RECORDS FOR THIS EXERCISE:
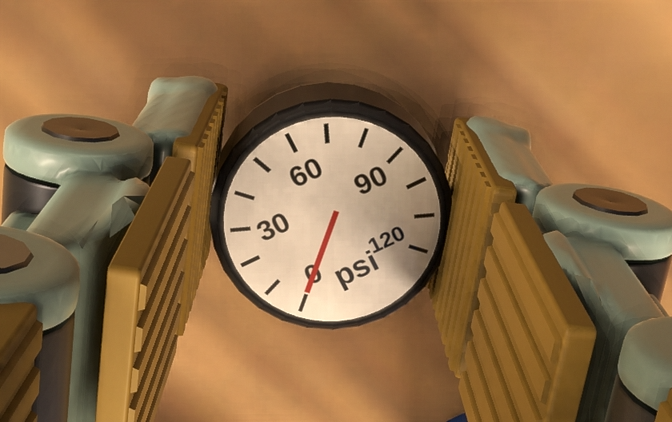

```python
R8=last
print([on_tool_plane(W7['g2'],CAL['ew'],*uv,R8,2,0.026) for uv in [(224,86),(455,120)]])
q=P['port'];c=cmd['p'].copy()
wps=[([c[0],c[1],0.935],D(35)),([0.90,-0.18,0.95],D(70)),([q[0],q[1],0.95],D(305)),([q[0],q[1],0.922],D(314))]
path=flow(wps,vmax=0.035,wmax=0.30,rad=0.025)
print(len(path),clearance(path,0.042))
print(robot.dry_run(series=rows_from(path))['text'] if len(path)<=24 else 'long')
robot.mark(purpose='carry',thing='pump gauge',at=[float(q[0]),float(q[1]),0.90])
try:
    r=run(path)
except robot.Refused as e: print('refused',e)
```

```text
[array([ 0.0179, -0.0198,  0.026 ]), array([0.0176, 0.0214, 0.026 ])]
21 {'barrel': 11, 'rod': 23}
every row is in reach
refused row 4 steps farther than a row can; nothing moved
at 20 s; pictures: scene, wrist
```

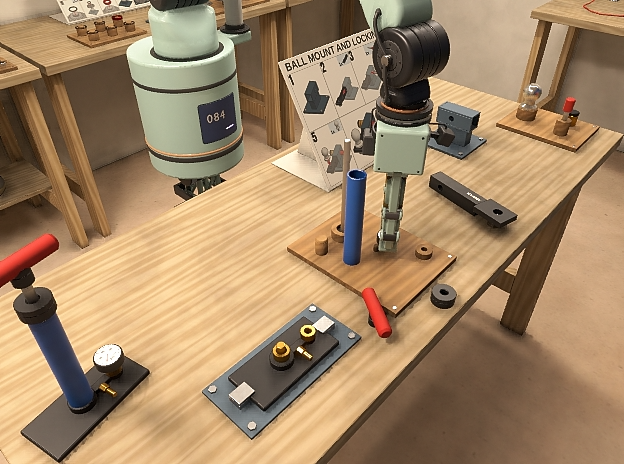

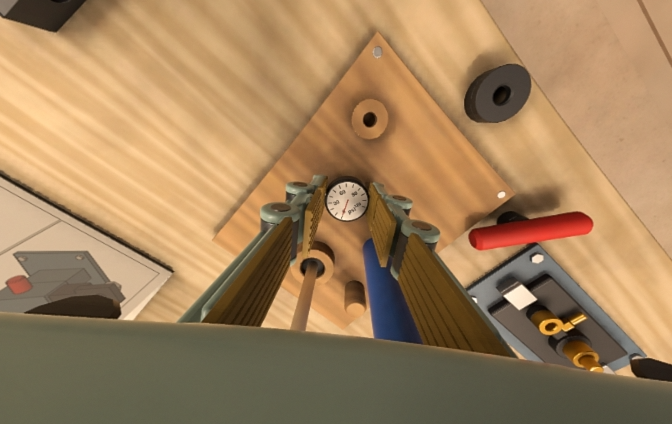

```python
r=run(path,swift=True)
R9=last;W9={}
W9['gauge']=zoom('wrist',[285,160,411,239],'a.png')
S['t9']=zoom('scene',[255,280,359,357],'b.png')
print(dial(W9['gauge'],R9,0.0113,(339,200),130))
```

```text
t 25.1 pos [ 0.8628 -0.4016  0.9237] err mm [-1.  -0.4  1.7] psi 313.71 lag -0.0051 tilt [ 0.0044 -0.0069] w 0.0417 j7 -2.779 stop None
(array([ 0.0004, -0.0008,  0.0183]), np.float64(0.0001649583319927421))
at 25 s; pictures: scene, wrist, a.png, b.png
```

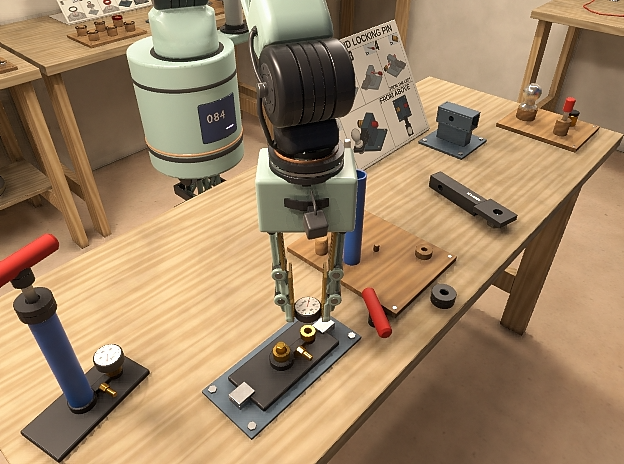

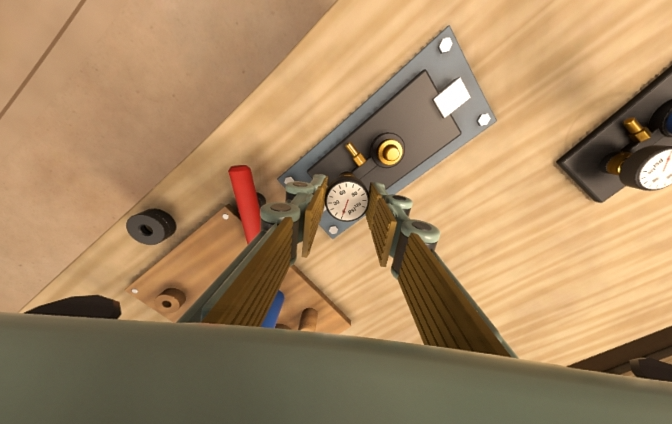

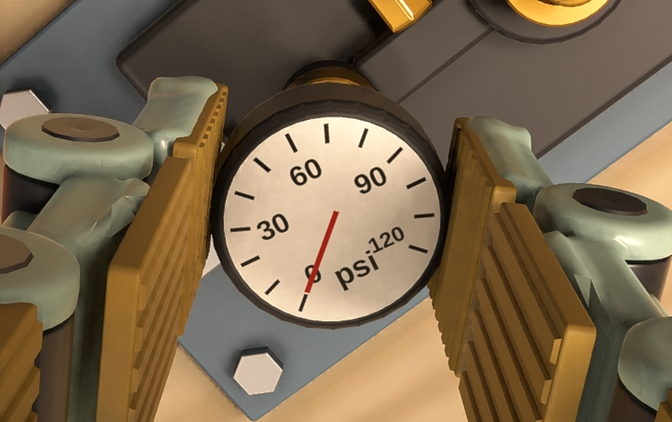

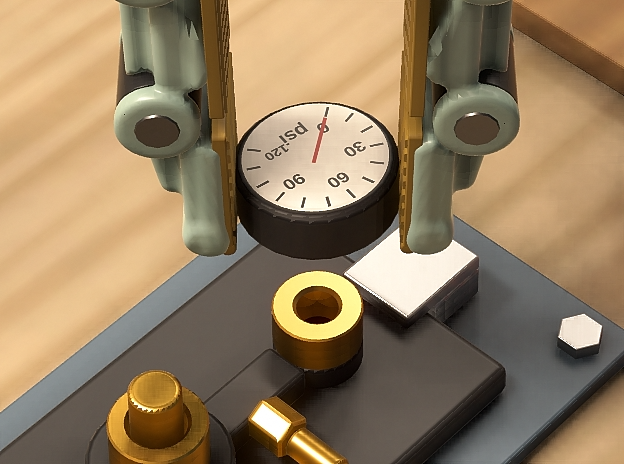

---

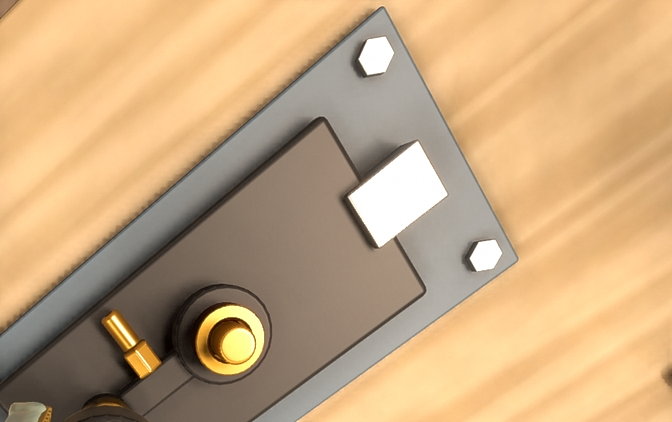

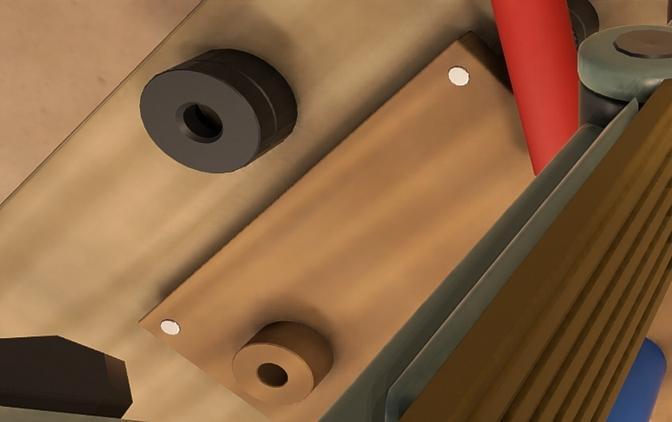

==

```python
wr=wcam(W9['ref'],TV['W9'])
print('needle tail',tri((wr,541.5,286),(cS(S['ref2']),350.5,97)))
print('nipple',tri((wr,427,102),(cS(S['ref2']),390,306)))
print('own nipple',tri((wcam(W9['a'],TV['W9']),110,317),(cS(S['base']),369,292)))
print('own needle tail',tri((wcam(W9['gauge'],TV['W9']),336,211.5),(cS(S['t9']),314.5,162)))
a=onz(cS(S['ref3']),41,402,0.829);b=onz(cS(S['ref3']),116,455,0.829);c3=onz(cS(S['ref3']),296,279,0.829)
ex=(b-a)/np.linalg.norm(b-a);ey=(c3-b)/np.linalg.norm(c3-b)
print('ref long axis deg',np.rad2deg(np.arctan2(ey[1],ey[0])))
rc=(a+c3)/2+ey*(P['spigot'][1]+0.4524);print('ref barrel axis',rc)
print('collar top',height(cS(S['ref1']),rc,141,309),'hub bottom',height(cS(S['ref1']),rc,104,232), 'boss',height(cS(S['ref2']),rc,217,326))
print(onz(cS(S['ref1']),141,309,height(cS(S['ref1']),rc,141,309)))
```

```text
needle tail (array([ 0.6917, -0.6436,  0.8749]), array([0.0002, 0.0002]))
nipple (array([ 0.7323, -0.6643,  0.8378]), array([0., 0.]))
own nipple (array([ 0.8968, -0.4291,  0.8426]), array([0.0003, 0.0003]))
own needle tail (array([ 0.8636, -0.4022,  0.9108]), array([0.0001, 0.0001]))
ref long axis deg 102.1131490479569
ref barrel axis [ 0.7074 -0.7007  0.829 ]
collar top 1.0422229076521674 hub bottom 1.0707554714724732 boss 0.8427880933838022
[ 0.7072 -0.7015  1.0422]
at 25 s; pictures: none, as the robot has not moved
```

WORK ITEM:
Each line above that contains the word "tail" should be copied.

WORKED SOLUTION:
print('needle tail',tri((wr,541.5,286),(cS(S['ref2']),350.5,97)))
print('own needle tail',tri((wcam(W9['gauge'],TV['W9']),336,211.5),(cS(S['t9']),314.5,162)))
needle tail (array([ 0.6917, -0.6436,  0.8749]), array([0.0002, 0.0002]))
own needle tail (array([ 0.8636, -0.4022,  0.9108]), array([0.0001, 0.0001]))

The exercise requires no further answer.